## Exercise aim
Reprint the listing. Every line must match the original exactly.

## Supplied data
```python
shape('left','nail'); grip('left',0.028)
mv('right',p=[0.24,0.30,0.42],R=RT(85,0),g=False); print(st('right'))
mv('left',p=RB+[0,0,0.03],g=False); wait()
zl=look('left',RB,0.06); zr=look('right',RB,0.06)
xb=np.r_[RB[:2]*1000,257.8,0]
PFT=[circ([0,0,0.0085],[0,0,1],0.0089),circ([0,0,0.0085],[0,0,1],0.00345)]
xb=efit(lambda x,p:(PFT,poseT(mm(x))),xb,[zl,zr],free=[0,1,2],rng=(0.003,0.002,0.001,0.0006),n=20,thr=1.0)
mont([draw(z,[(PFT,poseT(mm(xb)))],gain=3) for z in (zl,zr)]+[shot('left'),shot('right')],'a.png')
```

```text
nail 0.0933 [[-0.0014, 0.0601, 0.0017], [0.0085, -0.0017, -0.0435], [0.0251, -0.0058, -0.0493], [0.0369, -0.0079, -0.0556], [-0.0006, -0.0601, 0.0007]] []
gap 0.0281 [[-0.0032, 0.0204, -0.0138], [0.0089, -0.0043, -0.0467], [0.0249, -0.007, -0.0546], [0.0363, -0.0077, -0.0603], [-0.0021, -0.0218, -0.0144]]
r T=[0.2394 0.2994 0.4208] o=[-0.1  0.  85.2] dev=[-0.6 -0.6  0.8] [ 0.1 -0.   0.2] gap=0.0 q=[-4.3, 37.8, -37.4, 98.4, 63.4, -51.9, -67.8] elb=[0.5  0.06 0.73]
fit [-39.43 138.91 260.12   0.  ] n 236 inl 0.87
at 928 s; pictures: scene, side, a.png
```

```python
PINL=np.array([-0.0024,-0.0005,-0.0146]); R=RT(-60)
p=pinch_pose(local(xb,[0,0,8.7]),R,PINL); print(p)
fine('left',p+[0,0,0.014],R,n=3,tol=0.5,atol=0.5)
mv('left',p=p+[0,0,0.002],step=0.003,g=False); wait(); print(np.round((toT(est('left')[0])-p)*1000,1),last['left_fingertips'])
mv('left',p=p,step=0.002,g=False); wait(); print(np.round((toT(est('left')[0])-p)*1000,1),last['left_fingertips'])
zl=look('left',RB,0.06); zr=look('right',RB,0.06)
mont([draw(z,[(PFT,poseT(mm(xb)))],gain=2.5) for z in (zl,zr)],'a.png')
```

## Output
```python
shape('left','nail'); grip('left',0.028)
mv('right',p=[0.24,0.30,0.42],R=RT(85,0),g=False); print(st('right'))
mv('left',p=RB+[0,0,0.03],g=False); wait()
zl=look('left',RB,0.06); zr=look('right',RB,0.06)
xb=np.r_[RB[:2]*1000,257.8,0]
PFT=[circ([0,0,0.0085],[0,0,1],0.0089),circ([0,0,0.0085],[0,0,1],0.00345)]
xb=efit(lambda x,p:(PFT,poseT(mm(x))),xb,[zl,zr],free=[0,1,2],rng=(0.003,0.002,0.001,0.0006),n=20,thr=1.0)
mont([draw(z,[(PFT,poseT(mm(xb)))],gain=3) for z in (zl,zr)]+[shot('left'),shot('right')],'a.png')
```

```text
nail 0.0933 [[-0.0014, 0.0601, 0.0017], [0.0085, -0.0017, -0.0435], [0.0251, -0.0058, -0.0493], [0.0369, -0.0079, -0.0556], [-0.0006, -0.0601, 0.0007]] []
gap 0.0281 [[-0.0032, 0.0204, -0.0138], [0.0089, -0.0043, -0.0467], [0.0249, -0.007, -0.0546], [0.0363, -0.0077, -0.0603], [-0.0021, -0.0218, -0.0144]]
r T=[0.2394 0.2994 0.4208] o=[-0.1  0.  85.2] dev=[-0.6 -0.6  0.8] [ 0.1 -0.   0.2] gap=0.0 q=[-4.3, 37.8, -37.4, 98.4, 63.4, -51.9, -67.8] elb=[0.5  0.06 0.73]
fit [-39.43 138.91 260.12   0.  ] n 236 inl 0.87
at 928 s; pictures: scene, side, a.png
```

```python
PINL=np.array([-0.0024,-0.0005,-0.0146]); R=RT(-60)
p=pinch_pose(local(xb,[0,0,8.7]),R,PINL); print(p)
fine('left',p+[0,0,0.014],R,n=3,tol=0.5,atol=0.5)
mv('left',p=p+[0,0,0.002],step=0.003,g=False); wait(); print(np.round((toT(est('left')[0])-p)*1000,1),last['left_fingertips'])
mv('left',p=p,step=0.002,g=False); wait(); print(np.round((toT(est('left')[0])-p)*1000,1),last['left_fingertips'])
zl=look('left',RB,0.06); zr=look('right',RB,0.06)
mont([draw(z,[(PFT,poseT(mm(xb)))],gain=2.5) for z in (zl,zr)],'a.png')
```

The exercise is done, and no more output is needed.